According to a document from Italian antitrust authority AGCM, the regulator will investigate the terms and conditions in McDonald’s agreements with franchise operators following several complaints.
The development could see the U.S. fast-food chain at risk of a hefty fine of as much as 10% of its global turnover if it is found guilty of breaching Italian antitrust rules.
The AGCM declined to comment.
In a statement McDonald’s Italy said, it was “certain of the correctness of our work”; it is open to collaborating with the AGCM.
In 2020, the group reported revenues of $19.2 billion.

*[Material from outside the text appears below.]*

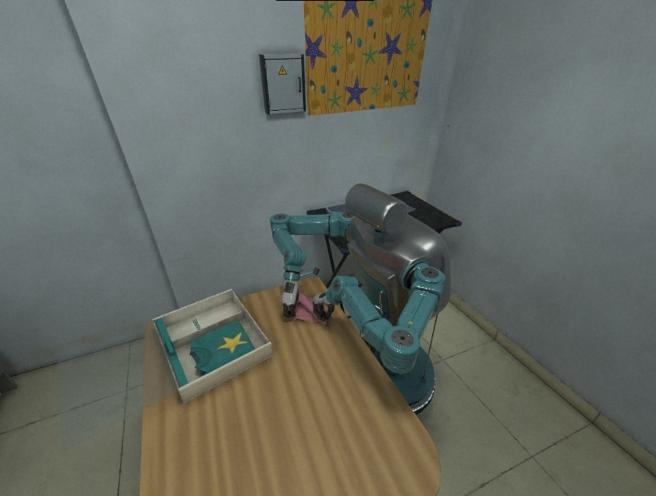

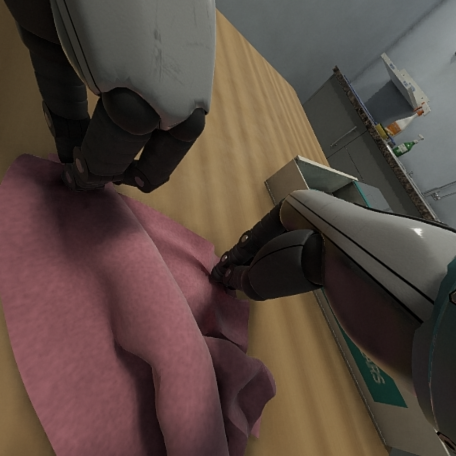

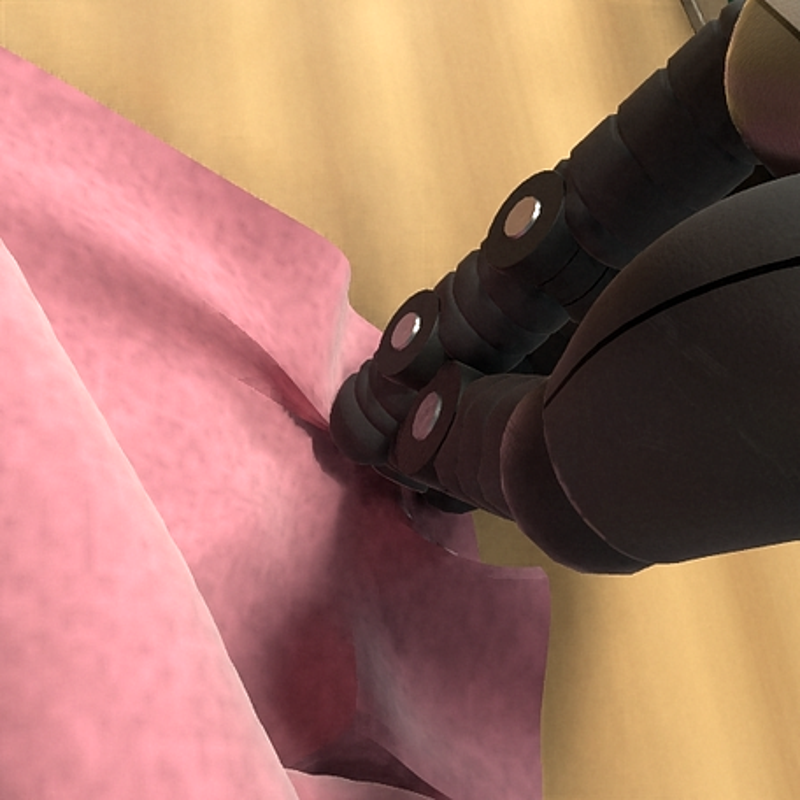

According to the Italian competition watchdog, based on the available information there appears to be a relationship of economic dependence between the store operators and McDonald’s. Some of the clauses in the franchising agreements cited by the complainants could be grounds to constitute an abuse of economic dependence.
A series of pervasive and binding clauses on prices, promotions, stocks, supplies and purchases, financial management, among others, could be seen as elements of abusive conduct, said the watchdog.
With 85% of its outlets operated by franchisees, franchising is an important business model for McDonald’s. It has about 615 restaurants in Italy, 85% of which are not owned by the company.
In a statement McDonald’s Italy said, “While we do not yet know details of the investigation launched by the Italian Competition Authority, we are open to collaborating with the Authority, and we are certain of the correctness of our work and of the role that McDonald’s has had and continues to have in stimulating entrepreneurship and in supporting the country’s economy.”
McDonald’s has 60 days to respond once it is notified.
The investigation must be wrapped up by December 31, 2022.